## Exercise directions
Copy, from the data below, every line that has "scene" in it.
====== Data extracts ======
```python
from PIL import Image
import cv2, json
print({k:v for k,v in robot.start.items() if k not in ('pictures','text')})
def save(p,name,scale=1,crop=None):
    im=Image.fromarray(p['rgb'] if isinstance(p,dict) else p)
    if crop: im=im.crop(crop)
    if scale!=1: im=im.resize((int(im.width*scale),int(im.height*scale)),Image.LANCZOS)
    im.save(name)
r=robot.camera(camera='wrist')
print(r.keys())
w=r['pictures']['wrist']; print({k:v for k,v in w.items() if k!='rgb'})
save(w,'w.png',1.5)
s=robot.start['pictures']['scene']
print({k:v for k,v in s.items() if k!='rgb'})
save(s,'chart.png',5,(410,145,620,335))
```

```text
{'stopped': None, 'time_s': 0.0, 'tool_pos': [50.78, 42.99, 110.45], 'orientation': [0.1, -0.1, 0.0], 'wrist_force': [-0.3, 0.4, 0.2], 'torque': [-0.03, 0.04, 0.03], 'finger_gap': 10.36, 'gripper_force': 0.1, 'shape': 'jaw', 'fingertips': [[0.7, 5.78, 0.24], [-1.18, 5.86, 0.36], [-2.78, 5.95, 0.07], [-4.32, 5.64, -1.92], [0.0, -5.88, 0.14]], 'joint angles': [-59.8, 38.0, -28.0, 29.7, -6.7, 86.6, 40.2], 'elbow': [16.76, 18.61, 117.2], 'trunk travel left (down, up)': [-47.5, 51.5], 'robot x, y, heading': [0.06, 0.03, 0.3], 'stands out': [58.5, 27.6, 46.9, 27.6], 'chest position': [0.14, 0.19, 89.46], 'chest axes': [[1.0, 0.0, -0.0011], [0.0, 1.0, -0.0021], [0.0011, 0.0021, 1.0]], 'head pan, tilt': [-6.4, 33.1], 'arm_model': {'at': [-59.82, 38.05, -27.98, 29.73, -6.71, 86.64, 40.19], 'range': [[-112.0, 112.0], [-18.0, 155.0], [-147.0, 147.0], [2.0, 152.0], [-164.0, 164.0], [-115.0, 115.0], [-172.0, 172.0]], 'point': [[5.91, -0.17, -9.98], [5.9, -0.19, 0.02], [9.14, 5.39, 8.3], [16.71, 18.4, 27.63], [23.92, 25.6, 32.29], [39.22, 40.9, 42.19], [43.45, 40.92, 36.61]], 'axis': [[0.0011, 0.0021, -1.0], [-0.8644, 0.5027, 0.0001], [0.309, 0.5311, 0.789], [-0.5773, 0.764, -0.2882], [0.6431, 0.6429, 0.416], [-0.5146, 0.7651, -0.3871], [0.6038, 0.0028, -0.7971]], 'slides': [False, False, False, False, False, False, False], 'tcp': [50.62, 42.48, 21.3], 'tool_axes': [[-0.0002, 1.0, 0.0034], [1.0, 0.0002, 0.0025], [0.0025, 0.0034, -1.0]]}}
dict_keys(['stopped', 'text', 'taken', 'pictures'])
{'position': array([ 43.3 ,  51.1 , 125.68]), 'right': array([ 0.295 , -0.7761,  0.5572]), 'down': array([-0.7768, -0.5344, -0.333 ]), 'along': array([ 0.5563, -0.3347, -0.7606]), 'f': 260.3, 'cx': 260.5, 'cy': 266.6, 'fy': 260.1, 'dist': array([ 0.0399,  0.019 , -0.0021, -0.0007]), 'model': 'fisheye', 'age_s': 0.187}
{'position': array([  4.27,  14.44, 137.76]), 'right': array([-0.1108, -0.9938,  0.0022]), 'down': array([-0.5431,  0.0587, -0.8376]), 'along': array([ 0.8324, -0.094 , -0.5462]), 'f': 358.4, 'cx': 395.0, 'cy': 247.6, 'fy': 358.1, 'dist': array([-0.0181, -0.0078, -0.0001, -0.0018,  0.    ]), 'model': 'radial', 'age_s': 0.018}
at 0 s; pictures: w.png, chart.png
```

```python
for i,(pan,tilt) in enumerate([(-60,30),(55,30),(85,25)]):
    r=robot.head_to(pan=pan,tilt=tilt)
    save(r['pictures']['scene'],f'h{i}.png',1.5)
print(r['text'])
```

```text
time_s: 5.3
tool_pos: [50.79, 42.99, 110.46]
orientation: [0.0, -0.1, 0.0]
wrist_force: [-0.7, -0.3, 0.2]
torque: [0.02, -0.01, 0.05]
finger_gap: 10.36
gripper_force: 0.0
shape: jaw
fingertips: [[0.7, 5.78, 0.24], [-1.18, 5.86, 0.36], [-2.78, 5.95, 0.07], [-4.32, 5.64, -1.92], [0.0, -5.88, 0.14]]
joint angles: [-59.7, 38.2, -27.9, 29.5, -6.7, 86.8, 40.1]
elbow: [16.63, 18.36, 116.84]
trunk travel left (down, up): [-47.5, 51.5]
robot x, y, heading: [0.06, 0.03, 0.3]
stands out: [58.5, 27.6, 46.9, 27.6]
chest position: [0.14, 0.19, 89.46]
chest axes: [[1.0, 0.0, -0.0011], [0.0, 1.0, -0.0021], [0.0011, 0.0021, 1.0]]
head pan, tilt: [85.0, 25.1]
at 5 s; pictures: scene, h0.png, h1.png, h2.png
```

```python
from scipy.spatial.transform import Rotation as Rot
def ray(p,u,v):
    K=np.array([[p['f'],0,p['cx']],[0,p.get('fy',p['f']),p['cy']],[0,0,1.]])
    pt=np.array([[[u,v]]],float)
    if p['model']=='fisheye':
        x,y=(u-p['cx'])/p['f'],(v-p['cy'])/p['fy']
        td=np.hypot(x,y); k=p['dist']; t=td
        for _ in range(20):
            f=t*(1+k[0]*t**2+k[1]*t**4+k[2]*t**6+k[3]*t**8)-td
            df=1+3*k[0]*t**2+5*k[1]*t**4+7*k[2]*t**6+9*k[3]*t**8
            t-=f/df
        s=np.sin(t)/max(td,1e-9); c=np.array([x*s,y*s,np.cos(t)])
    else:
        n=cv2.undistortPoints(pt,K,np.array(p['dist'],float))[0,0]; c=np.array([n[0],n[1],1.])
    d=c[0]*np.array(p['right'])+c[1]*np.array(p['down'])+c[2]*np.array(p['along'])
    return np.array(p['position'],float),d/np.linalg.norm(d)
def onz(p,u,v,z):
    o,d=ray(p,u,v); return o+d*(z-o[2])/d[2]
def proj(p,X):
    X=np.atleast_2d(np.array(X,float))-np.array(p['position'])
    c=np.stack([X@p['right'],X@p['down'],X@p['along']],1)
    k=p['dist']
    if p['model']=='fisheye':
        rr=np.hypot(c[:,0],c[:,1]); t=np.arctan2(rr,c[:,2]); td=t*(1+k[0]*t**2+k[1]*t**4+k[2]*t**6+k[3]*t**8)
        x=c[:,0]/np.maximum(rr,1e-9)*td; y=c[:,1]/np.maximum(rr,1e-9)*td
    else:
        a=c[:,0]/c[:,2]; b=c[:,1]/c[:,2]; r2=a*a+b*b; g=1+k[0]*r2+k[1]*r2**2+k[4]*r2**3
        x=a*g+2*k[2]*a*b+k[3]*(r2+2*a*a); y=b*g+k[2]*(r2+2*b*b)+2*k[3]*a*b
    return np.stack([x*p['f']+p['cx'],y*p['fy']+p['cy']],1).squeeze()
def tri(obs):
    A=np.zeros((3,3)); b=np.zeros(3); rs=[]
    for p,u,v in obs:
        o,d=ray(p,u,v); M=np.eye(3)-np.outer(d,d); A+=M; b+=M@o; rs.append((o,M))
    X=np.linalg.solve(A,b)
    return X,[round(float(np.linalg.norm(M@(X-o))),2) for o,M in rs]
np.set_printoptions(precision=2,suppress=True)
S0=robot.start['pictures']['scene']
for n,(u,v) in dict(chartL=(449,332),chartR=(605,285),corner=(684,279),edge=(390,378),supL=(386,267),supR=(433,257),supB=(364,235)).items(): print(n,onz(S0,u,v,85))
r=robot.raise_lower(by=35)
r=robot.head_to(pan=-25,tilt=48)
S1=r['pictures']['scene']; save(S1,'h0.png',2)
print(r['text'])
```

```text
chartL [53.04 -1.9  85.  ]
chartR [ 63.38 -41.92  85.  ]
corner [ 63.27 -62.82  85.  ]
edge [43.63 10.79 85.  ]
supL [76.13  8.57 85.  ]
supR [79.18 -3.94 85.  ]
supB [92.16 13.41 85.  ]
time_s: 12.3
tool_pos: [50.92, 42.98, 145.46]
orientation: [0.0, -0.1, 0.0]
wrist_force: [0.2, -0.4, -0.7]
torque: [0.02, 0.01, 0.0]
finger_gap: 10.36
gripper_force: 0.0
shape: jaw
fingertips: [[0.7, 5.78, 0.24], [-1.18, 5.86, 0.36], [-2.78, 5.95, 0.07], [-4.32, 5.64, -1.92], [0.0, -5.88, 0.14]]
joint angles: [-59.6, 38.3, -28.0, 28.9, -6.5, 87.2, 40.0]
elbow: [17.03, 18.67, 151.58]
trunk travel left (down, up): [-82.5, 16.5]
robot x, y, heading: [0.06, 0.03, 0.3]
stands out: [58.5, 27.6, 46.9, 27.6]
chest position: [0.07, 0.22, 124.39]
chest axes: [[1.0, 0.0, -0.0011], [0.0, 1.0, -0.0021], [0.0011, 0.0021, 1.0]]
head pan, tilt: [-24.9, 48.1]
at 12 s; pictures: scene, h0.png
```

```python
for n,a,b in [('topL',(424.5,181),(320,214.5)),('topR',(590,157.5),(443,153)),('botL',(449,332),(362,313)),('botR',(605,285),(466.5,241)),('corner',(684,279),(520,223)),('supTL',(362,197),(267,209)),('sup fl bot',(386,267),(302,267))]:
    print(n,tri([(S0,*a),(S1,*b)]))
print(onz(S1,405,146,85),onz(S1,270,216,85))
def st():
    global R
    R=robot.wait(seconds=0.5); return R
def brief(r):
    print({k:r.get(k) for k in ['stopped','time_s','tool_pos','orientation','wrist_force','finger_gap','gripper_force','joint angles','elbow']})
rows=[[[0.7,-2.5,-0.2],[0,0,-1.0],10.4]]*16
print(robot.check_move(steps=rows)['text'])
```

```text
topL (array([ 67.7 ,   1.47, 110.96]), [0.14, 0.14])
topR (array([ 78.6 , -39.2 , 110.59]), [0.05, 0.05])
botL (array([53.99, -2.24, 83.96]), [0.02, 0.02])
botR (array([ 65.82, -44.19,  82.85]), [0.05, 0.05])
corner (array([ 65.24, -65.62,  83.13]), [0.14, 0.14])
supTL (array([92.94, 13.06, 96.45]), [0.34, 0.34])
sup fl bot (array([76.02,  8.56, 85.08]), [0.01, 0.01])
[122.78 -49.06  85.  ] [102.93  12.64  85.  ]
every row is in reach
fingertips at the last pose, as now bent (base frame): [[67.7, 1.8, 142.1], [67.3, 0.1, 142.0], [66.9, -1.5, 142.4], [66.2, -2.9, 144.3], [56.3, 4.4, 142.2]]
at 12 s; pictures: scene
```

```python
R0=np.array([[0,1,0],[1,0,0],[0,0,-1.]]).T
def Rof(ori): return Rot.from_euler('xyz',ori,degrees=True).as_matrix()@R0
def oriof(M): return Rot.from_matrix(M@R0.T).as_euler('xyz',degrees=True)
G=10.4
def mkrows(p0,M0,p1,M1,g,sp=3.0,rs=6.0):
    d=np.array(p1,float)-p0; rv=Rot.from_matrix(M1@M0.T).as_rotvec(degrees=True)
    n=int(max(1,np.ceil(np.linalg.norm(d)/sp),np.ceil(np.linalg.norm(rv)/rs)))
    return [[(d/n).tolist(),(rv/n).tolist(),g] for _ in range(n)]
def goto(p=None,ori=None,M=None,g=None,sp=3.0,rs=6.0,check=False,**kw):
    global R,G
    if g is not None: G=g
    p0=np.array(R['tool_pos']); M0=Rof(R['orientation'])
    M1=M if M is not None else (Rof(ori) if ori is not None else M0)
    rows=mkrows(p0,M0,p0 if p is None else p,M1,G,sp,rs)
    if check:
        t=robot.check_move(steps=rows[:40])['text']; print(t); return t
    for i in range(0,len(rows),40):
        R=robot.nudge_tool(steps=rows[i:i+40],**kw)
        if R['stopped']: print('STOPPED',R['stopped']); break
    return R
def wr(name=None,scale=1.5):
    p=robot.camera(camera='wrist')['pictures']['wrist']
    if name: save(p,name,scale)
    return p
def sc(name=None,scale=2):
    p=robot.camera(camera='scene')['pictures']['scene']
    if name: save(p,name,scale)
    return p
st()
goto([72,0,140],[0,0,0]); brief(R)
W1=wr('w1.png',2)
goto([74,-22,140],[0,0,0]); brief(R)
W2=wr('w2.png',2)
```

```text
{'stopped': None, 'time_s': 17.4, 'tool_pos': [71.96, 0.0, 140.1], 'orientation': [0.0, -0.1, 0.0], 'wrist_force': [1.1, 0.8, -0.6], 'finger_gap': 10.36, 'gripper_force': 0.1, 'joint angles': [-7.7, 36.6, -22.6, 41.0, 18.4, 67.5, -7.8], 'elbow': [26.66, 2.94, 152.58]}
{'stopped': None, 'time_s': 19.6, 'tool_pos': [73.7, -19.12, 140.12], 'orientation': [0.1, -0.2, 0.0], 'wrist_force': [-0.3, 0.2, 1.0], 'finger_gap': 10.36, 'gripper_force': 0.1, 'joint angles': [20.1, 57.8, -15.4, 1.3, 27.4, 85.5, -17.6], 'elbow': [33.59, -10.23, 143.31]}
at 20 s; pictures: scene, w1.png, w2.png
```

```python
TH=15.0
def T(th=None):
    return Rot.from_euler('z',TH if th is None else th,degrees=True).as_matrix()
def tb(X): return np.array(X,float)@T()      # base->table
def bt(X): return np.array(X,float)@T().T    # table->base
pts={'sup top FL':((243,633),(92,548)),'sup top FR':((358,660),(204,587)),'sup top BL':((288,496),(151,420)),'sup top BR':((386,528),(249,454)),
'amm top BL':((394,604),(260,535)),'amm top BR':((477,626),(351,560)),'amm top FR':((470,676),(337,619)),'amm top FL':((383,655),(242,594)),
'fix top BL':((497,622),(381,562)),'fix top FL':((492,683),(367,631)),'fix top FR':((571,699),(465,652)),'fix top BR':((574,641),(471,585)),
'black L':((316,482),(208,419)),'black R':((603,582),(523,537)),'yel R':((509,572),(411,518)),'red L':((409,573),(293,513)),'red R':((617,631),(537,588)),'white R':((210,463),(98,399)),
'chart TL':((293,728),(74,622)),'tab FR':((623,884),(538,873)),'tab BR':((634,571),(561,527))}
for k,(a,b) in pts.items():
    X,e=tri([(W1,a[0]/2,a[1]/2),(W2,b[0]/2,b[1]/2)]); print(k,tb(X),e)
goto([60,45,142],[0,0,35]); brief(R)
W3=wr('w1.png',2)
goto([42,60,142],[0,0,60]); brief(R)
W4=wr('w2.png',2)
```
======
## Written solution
s=robot.start['pictures']['scene']
    save(r['pictures']['scene'],f'h{i}.png',1.5)
at 5 s; pictures: scene, h0.png, h1.png, h2.png
S0=robot.start['pictures']['scene']
S1=r['pictures']['scene']; save(S1,'h0.png',2)
at 12 s; pictures: scene, h0.png
at 12 s; pictures: scene
    p=robot.camera(camera='scene')['pictures']['scene']
at 20 s; pictures: scene, w1.png, w2.png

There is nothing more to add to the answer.